A voice carried over a communicator. “Participants aboard shuttle, confirmed.”
Margi understood the word shuttle. Participants were in fact being taken to Meno as she’d surmised all along.
Another technician looked to the clients. “You may lie back now. Your Great Adventure is moments away.”
The clients lay down on the slabs. As they did, the technician lowered a net of wires over each of their heads, and the devices hovered above. Margi watched as the clients closed their eyes and faded into what looked like a deep sleep.

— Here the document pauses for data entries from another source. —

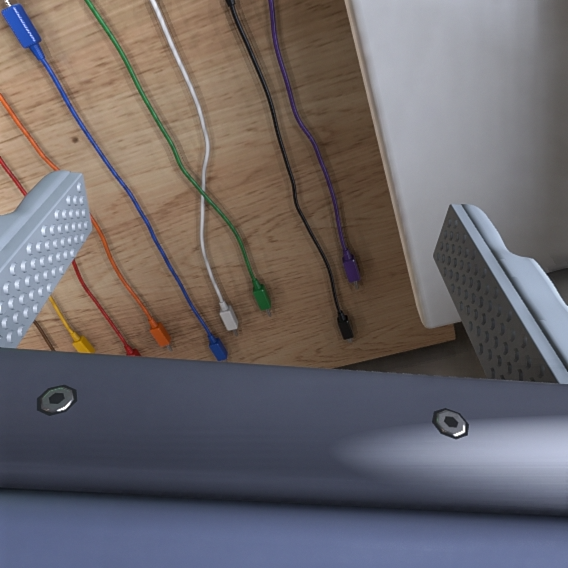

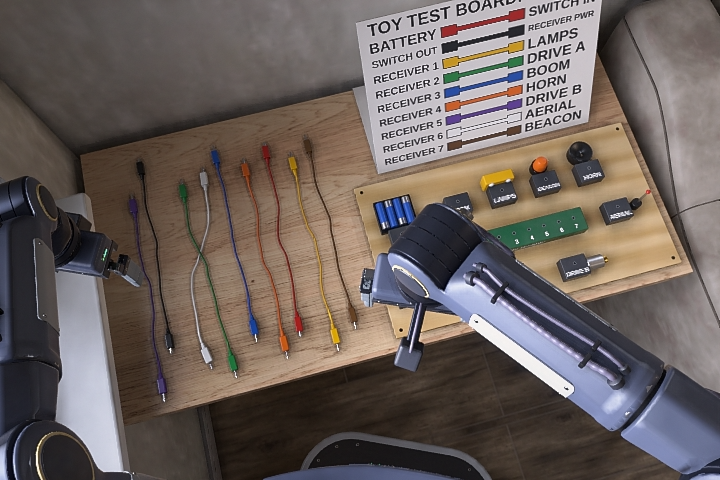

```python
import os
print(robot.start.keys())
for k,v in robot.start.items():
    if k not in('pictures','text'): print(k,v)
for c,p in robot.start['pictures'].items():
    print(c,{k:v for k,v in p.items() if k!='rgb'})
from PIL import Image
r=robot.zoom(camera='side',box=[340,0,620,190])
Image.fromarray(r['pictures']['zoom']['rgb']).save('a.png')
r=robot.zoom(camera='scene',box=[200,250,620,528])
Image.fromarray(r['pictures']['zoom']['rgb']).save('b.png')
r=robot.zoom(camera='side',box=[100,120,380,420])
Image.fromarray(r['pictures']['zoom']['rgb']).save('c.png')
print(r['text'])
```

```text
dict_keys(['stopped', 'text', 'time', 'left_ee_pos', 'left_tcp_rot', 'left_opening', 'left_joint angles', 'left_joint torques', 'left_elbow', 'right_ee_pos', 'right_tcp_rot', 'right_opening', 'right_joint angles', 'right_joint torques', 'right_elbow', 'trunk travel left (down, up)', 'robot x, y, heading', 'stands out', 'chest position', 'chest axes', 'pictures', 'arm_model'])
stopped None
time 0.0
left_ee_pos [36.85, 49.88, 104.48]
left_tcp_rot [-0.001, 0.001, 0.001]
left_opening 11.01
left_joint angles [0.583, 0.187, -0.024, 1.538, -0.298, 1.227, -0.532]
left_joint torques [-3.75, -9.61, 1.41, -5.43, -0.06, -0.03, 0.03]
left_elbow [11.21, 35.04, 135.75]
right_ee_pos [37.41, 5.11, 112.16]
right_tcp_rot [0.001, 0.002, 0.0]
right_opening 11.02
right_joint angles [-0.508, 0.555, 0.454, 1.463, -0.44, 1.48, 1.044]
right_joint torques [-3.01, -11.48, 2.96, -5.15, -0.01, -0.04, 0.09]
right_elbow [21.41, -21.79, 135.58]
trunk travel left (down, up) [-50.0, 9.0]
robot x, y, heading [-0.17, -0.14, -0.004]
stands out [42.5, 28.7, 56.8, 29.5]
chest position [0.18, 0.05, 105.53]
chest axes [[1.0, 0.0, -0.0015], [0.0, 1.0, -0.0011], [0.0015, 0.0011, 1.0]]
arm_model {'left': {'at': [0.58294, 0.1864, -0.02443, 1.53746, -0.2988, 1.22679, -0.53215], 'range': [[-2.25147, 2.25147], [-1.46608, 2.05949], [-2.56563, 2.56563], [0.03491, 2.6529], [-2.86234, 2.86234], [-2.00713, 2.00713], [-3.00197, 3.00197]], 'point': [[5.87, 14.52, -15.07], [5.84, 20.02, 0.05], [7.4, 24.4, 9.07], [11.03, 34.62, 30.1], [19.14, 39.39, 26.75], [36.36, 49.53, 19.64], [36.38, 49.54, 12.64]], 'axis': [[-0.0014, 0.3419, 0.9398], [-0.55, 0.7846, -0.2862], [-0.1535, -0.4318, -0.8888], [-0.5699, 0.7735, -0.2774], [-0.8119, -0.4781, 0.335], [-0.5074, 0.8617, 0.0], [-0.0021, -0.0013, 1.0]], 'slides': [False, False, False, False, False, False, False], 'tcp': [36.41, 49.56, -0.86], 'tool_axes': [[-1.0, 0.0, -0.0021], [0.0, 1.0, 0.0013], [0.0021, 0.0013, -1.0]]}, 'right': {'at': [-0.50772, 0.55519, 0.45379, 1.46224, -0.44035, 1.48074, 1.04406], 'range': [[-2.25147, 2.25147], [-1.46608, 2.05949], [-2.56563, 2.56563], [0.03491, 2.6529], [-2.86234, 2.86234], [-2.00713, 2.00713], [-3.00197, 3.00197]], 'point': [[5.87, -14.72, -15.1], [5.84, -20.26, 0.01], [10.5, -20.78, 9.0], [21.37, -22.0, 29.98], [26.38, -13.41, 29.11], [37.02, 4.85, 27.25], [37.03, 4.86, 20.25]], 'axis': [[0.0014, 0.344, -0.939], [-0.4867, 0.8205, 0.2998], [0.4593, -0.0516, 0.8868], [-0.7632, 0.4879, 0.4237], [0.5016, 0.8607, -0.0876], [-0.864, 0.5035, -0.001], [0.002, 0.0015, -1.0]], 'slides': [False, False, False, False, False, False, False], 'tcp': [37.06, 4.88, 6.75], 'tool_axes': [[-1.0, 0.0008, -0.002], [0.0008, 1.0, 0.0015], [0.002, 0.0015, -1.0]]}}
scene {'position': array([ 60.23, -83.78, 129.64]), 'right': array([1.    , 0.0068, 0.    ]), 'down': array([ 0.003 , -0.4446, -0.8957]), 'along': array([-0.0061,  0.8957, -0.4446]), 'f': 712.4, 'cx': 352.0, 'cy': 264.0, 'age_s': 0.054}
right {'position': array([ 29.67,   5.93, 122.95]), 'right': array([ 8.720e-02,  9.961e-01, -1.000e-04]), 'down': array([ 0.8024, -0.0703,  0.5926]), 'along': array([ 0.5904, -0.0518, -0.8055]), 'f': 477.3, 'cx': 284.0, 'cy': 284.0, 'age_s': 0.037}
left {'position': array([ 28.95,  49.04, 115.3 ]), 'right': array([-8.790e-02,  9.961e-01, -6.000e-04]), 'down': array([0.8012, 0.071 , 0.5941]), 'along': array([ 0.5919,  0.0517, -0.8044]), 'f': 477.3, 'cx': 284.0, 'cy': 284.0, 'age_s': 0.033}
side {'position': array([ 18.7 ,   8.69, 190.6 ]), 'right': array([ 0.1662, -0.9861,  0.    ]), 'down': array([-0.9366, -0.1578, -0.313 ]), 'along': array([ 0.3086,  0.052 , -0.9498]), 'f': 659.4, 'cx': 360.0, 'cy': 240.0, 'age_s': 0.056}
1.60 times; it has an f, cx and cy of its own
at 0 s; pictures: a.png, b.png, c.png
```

The voice gave a countdown. “Launch zero.” A pinging noise rang from the communicator as an image of a spherical space shuttle displayed in the air. The viewer telescoped onto the blur of sky. She stepped forward, compelled by a foreboding curiosity.
The devices over the clients’ heads pulsed a myriad of colors through the wires.
“Reaching Path point,” the voice said before counting down again.
On the count of zero the shuttle vanished.
Each of the devices began to glow. A dome of light formed atop of what looked to be encased in a barrier shield.
“Confirm Path points,” the technician said.
“Confirming,” the voice said. A moment passed and the voice rattled off each of their names and numbers. Nad, Number 8394, Path point confirmed was uttered.
The display grew dark. The technicians went over to the first client, examined the body and aura of light, and advanced to the next one.
Margi forced her legs to carry her to the clients as they rested on their slabs.
“Of course, we keep them suspended until their clones are ready.
Margi recalled Rivner’s Great Adventure as Baq and how her clone was not yet ready before her untimely return to Danu. She approached one of the auras and the device that supported it. She suddenly thought of how her body on Earth was without an aura to keep it safe and worked to stifle her panic. Possibly the orb was such a device. She’d never considered herself a person who could murder another and yet if she could kill Dr. Howard, she would and vowed to do so at that moment.
She peered down at the body and realized that it was Pessa, the girl with an imperfect heart. She lay there peacefully, somewhere between living and dead, with her spirit trapped in the aura hovering above her body, yet living through an avatar on Meno.